И Думчев задумался. Я увидел в его глазах новое выражение какой-то теплоты и мягкости. И понял: он решил вернуться к людям.
И я тихо сказал ему:
— Там, среди людей, все годы вас ждет родная душа, Надежда Александровна Булай. Все годы ждет.
— Как, как? — переспросил он. — Она все годы ждет? Годы?..
— Да! Все годы!
— Как же так? Не годы, а тысячи лет прошло.
— Десятки лет, — не удержался я.
— Десятки лет? — переспросил он с необычным удивлением и беспокойством.
— Среди людей к вам очень скоро вернется ощущение реальных масштабов времени и пространства.

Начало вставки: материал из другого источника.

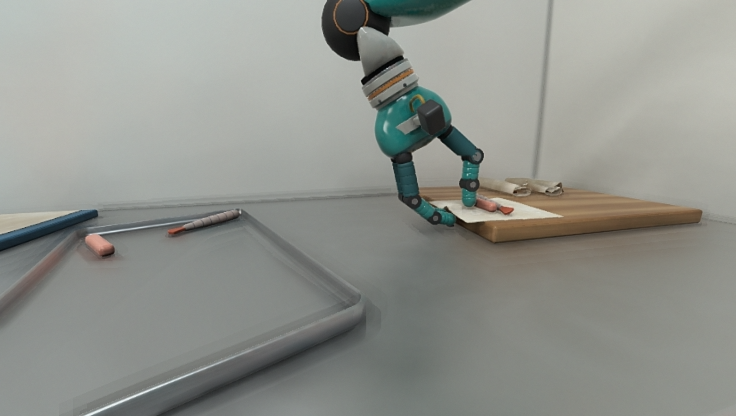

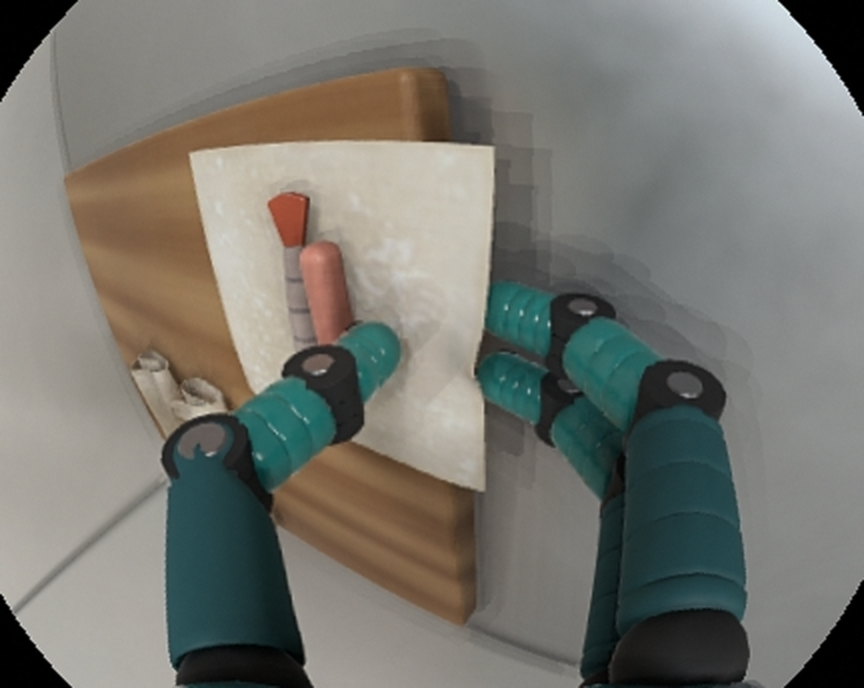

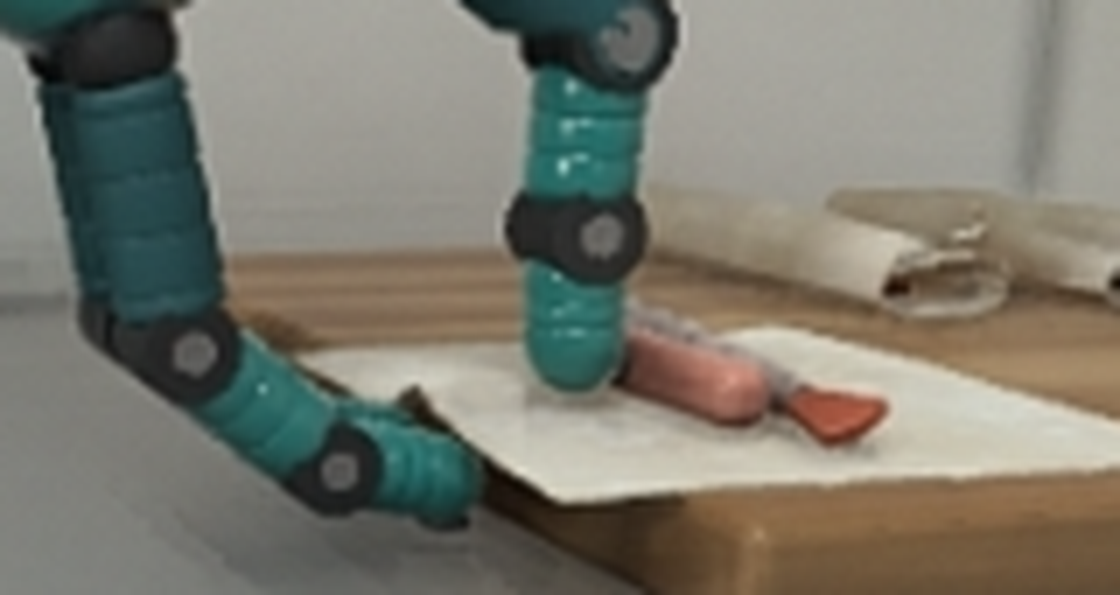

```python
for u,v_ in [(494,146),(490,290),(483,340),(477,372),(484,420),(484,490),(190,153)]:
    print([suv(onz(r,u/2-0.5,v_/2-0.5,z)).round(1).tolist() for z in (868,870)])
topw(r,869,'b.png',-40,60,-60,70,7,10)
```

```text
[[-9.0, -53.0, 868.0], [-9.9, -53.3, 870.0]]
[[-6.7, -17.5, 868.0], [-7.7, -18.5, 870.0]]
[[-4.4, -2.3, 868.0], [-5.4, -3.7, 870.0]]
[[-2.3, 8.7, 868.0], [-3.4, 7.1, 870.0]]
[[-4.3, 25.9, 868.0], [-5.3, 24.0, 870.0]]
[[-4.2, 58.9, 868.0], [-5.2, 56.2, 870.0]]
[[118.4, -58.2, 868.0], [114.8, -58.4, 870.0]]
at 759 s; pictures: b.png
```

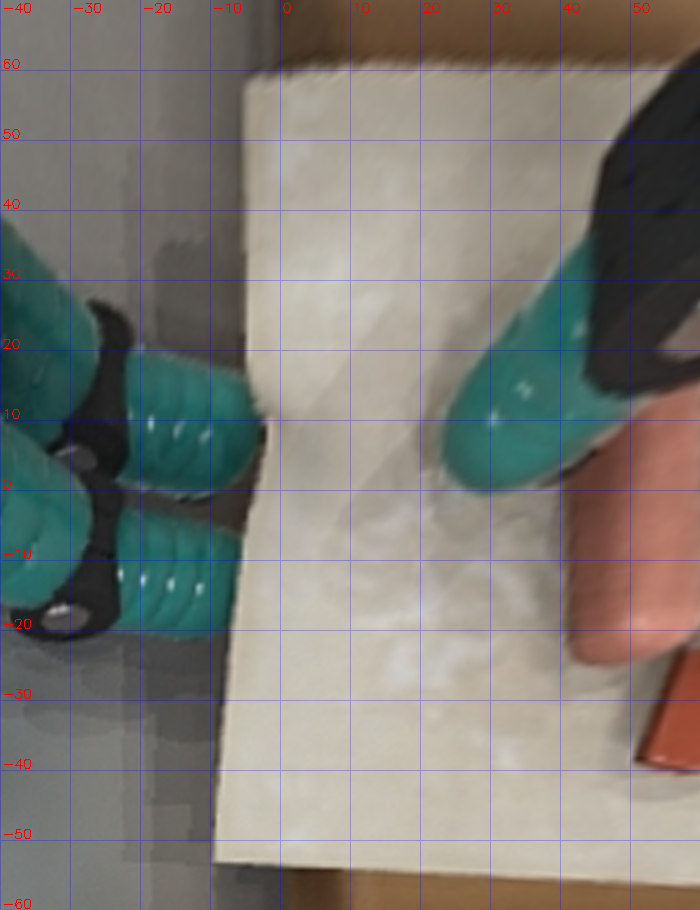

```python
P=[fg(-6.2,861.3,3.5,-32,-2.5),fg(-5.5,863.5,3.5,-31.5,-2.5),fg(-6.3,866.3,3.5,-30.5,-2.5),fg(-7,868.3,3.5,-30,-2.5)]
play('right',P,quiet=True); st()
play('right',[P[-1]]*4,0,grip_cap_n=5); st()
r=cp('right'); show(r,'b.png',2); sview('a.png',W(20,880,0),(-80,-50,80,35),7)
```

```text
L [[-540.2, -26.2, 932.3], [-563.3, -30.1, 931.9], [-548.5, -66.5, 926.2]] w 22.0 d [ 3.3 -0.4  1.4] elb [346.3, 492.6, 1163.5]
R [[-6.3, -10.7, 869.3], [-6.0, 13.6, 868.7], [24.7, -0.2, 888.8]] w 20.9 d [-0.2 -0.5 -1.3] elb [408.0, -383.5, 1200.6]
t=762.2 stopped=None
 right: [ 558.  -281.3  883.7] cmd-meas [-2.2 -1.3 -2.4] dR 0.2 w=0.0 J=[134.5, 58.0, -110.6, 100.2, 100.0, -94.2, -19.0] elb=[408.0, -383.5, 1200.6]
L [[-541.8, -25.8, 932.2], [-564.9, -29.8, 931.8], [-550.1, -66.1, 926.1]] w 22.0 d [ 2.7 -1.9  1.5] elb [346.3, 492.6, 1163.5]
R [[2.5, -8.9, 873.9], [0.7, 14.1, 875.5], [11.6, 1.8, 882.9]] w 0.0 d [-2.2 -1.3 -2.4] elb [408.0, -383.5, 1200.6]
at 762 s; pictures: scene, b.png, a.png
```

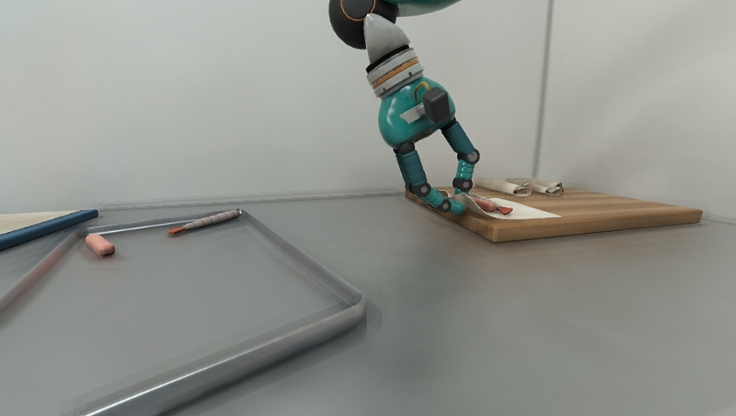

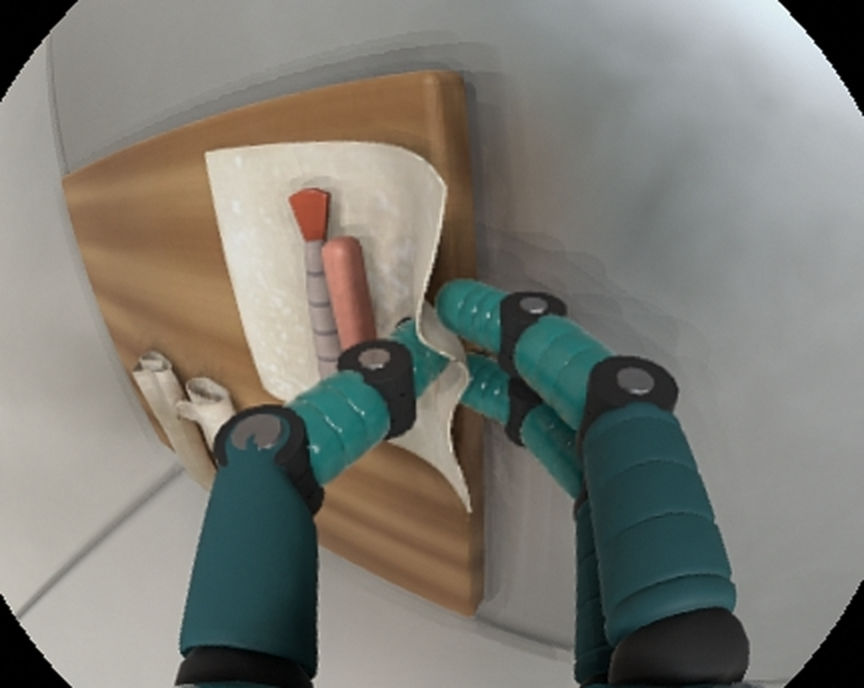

— Масштабы… — повторил он с горечью. — О, эти масштабы!.. Помню… читал: Гулливер долго пробыл в стране лилипутов, а когда вернулся в Лондон, все не мог привыкнуть к людям, найти свои масштабы, боялся раздавить экипажи и людей, а кучера стегали его кнутом…
Нет, я остаюсь здесь. Здесь мне осталось еще жить миллиарды дыханий. Слышите? Миллиарды дыханий! Я многое открою. Буду вам об этом писать. Вы будете передавать людям мои открытия… Вы! Вы возвращайтесь! А меня… меня… здесь где-то, в этой Стране Дремучих Трав, поджидает жук могильщик. Он меня и закопает и похоронит. Довольно, прощайте!
Думчев протянул руку. На открытой ладони лежала пилюля обратного роста.
Я не принял пилюлю, отвернулся и сказал Думчеву:
— Никогда!
Убей меня, но не тронь мои чертежи.
Архимед
— Никогда! — сказал я.
Но слово это потонуло в грохоте, шуме и гуле.
Земля затряслась.
Травы-деревья заколыхались резко и сильно и пригнулись к земле. Грохот, шум и гул. Точно громы небесные приближались и нарастали.
— Люди идут! Люди! — вскричал Думчев.
— Они ищут меня! Мое внезапное исчезновение из городка привело их сюда, — успел сказать я.
Все кругом шаталось, сотрясалось. Забор, перед которым мы стояли, внезапно покосился.
Доктор Думчев протянул мне пилюлю:
— Принимайте немедленно! Вас растопчут.
За забором появились клубы дыма. Думчев хотел распахнуть бронзовые ворота. Я стал ему помогать. Наконец ворота приоткрылись. Посреди двора лежала огромная белая труба. Конец трубы горел и дымился.
— Папироса! Горящая папироса! Скорей отсюда!
— Нет, я отсюда не уйду! Никогда не уйду! — крикнул Думчев. — Мой дом построен высоко над травами. Он укрыт в дупле. Глотайте же пилюлю!
Но уже пылал забор: трескались, коробились и пропадали в огне многоцветные краски.
Все кругом застилалось дымом, пламя буйно взвивалось в вышину.
И я схватил Думчева за руку:
— Скорей! Скорей отсюда!
Он упирался:
— Нет, нет. Я сейчас потушу пламя.
Но я увлек его за собой. Не выпуская руки Думчева, я бежал с ним все дальше и дальше от пожара.
Мы пробирались сквозь чащу леса. Огонь догонял нас. Шумело пламя в травах. Скоро сквозь деревья блеснула вода — мы очутились у Великого потока. Здесь остановились. Огонь бушевал рядом в лесу.